Comaserica setosipennis

Scientific classification
- Kingdom: Animalia
- Phylum: Arthropoda
- Class: Insecta
- Order: Coleoptera
- Suborder: Polyphaga
- Infraorder: Scarabaeiformia
- Family: Scarabaeidae
- Genus: Comaserica
- Species: C. setosipennis
- Binomial name: Comaserica setosipennis (Blanchard, 1850)
- Synonyms: Emphania setosipennis Blanchard, 1850;

= Comaserica setosipennis =

- Genus: Comaserica
- Species: setosipennis
- Authority: (Blanchard, 1850)
- Synonyms: Emphania setosipennis Blanchard, 1850

Species of beetle

Comaserica setosipennis is a species of beetle of the family Scarabaeidae.
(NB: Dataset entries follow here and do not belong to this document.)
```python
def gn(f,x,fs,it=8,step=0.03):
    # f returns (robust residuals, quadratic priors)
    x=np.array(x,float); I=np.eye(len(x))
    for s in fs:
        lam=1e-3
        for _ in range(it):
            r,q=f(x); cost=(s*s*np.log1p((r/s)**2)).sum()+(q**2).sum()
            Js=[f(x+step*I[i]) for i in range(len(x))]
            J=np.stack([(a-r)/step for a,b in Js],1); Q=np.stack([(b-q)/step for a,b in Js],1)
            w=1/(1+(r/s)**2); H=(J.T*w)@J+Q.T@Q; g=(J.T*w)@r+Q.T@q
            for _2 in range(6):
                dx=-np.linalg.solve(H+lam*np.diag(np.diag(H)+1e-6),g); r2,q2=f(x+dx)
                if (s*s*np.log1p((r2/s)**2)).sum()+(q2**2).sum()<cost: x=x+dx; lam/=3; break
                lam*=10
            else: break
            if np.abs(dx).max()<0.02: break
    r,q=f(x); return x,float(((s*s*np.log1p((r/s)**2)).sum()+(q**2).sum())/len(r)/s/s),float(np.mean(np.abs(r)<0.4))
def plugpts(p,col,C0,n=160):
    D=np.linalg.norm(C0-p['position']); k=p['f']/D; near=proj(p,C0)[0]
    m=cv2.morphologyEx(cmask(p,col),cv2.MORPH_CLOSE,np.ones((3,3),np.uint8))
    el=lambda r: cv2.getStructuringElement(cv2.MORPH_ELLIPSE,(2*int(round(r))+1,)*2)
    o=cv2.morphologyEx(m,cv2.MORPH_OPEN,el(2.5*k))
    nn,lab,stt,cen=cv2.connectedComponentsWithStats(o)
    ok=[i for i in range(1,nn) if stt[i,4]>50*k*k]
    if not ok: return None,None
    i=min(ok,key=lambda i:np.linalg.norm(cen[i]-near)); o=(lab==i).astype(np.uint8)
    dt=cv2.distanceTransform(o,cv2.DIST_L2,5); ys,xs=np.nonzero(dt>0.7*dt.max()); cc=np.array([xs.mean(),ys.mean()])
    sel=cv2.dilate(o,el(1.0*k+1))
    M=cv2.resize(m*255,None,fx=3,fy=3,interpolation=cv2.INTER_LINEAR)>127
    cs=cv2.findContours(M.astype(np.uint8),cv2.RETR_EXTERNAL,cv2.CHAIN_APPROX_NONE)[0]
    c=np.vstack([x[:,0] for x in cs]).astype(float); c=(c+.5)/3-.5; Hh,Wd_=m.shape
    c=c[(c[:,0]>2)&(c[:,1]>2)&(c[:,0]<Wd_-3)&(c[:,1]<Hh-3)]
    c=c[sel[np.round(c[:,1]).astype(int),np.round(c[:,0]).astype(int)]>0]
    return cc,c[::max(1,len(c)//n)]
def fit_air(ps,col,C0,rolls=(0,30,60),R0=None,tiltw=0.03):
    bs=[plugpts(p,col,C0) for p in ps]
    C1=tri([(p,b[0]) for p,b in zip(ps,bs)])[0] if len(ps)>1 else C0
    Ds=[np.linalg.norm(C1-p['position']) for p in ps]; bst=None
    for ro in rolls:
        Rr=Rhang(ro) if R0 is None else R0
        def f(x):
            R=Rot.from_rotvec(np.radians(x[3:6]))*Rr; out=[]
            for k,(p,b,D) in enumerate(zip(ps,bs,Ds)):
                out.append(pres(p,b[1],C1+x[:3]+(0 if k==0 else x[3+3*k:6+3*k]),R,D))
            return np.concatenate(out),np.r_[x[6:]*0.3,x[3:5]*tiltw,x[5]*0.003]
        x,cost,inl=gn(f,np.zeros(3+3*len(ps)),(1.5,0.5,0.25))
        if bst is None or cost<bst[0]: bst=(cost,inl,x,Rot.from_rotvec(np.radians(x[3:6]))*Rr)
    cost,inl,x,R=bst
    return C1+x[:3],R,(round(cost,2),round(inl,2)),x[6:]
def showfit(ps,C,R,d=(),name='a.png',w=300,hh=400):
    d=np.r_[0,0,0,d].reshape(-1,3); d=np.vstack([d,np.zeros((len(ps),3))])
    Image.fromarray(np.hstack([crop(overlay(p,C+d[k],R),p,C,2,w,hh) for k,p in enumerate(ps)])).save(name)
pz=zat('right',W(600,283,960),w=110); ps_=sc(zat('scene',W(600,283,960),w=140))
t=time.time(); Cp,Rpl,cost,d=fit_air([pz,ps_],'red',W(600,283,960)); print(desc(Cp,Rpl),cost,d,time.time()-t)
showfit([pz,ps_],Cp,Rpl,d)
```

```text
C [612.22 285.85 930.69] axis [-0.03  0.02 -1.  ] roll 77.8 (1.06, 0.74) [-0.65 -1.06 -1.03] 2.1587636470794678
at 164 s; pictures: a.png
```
It is found in Madagascar.

==Description==
Adults reach a length of about 6 mm. The clypeus is somewhat elongated, almost rounded, very finely curved at the front, slightly margined, very densely wrinkled-punctate and, like the frons, densely setate, with an impression in front of the scutellum. The elytra are yellow with dark spots and densely covered with brownish setae, the secondary ribs are absent. The pygidium is finely setate. The underside is finely pubescent.